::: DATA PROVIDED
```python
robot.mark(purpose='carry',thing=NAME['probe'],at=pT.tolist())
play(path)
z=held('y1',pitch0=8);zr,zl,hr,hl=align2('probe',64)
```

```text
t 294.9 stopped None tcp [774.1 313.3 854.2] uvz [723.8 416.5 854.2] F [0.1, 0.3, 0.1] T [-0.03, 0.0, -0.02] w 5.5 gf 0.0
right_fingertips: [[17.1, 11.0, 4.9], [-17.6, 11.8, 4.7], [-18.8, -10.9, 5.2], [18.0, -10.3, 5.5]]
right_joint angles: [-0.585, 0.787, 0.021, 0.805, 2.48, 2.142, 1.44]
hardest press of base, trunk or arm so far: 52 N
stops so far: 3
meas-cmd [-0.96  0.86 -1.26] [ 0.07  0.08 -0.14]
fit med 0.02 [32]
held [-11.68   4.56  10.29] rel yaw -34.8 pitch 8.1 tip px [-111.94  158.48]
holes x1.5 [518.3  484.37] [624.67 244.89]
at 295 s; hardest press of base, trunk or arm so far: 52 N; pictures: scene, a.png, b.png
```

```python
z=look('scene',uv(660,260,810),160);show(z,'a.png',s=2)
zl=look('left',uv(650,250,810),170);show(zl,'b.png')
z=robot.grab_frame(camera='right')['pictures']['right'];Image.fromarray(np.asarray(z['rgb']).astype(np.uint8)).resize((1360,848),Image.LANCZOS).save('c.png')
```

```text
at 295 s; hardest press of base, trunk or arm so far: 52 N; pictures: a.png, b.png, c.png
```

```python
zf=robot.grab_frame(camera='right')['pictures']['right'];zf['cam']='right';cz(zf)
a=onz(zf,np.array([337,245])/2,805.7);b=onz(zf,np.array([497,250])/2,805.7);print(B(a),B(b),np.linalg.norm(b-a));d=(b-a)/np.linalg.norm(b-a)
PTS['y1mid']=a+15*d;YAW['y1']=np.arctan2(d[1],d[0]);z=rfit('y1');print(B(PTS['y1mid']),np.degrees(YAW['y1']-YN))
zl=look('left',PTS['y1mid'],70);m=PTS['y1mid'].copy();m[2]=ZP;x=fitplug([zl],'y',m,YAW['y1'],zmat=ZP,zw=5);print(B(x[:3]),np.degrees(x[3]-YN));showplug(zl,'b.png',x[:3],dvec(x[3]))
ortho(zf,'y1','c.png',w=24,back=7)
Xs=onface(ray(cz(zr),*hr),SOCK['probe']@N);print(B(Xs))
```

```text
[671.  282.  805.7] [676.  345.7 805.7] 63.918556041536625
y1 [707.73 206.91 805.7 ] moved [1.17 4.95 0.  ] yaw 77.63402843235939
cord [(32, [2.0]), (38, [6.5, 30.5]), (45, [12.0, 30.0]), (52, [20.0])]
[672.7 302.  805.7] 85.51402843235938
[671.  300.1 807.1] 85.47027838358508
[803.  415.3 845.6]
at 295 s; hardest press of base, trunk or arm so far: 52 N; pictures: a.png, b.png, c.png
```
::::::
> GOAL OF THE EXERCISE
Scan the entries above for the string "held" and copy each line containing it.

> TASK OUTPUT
z=held('y1',pitch0=8);zr,zl,hr,hl=align2('probe',64)
held [-11.68   4.56  10.29] rel yaw -34.8 pitch 8.1 tip px [-111.94  158.48]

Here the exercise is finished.